Tom Dumoulin doesn't rule out Grand Tour return in 2022

Dutchman will decide on his season at the Jumbo-Visma training camp in mid-December

Tom Dumoulin on stage one of the Tour de Suisse 2021
(Image credit: Tim de Waele/Getty Images)

Tom Dumoulin has made it clear that he is open to a Grand Tour return in 2022, but explained that he needs to be fully fit to match his ambition and competitiveness of winning every race he participates in.

The Dutchman will go to Girona with his Jumbo-Visma team in mid-December ahead of their first training camp before the 2022 season. Dumoulin highlighted that he will discuss the plans for his upcoming season at the Spanish camp with team leaders and coaches, refusing to rule out participation in a Grand Tour. 

>>> Tom Dumoulin runs rapid 10k in hometown of Maastricht

Dumoulin told Dutch magazine Helden: "I became a cyclist to get the most out of myself. I still think that trying to get results is the best thing there is. It doesn't make me happy if I just have to ride ahead of others. Then I can be a great value to the team at 95 per cent of my ability.

"But performing well at 95 per cent doesn't match my level of ambition - I want to go for that 100 per cent. I want to ride and of course I want to win. In which races? We'll see in December. But I certainly don't rule out Grand Tours. I continue to find that very challenging and I know that I can be very good at that.”

Dumoulin last competed in a Grand Tour in 2020 at the Vuelta a España, which he abandoned after a week following a seventh-place finish at the Tour de France just a month prior. The Dutch rider then struggled during his preparations for the 2021 season, ultimately leading him to take an extended break from competitive cycling at the beginning of the year. 

He explained that he faced difficult moments with his love of the sport at that time, choosing to take a break so that his relationship with cycling didn't deteriorate further, while also protecting his own mental health.

Dumoulin said: “After a month of rest I was still not fit. I was so tired that I started preparing for the new year. Then you keep cycling in the hope that it will get better on its own. However, it only got worse.

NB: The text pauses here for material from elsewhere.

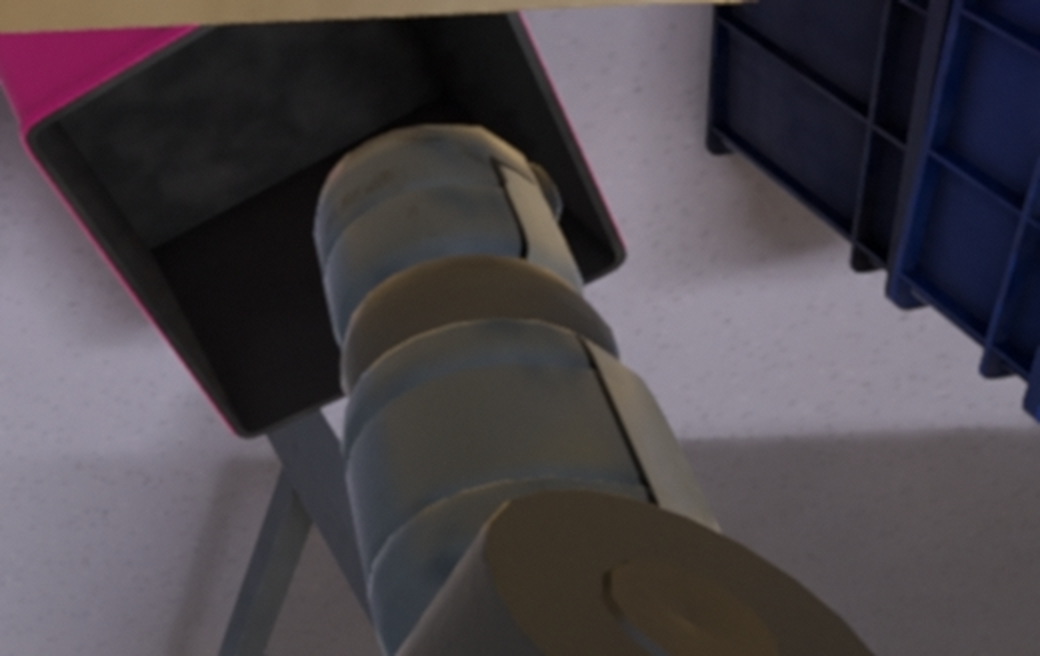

“In January I couldn't even last two hours on the bike. I felt sick and miserable for the rest of the day after such a trip. I lay on the couch for hours. My body had completely pulled on the brakes at that point. When you feel so weak, you lose the total joy of cycling. I even started to hate it. I had no choice but to cut the knot and quit myself in January. I couldn't go on like this."

During this period, Dumoulin feels like he managed to regain control of his life, realising that he had grown tired of people telling him what was best for his career. While he understands that sponsor obligations and interviews are the nature of the beast of becoming an elite-level cyclist, the 31-year-old also recognises that he had little say over what he actually did.

Dumoulin continued, saying: "I needed that period of time to find out that this was bothering me.

"All the people around me want to get the most out of me. That's not wrong, because that's what I want. They just want to achieve that goal by creating a whole environment around me, with the best experts in all areas who determine what is best for me. Everyone wants to contribute with the best will in the world to make me better. 

"Hardly anyone thought about what and how I actually wanted it. Choices were made for me almost continuously, so that I could no longer indicate which direction I thought best. That often felt very oppressive.”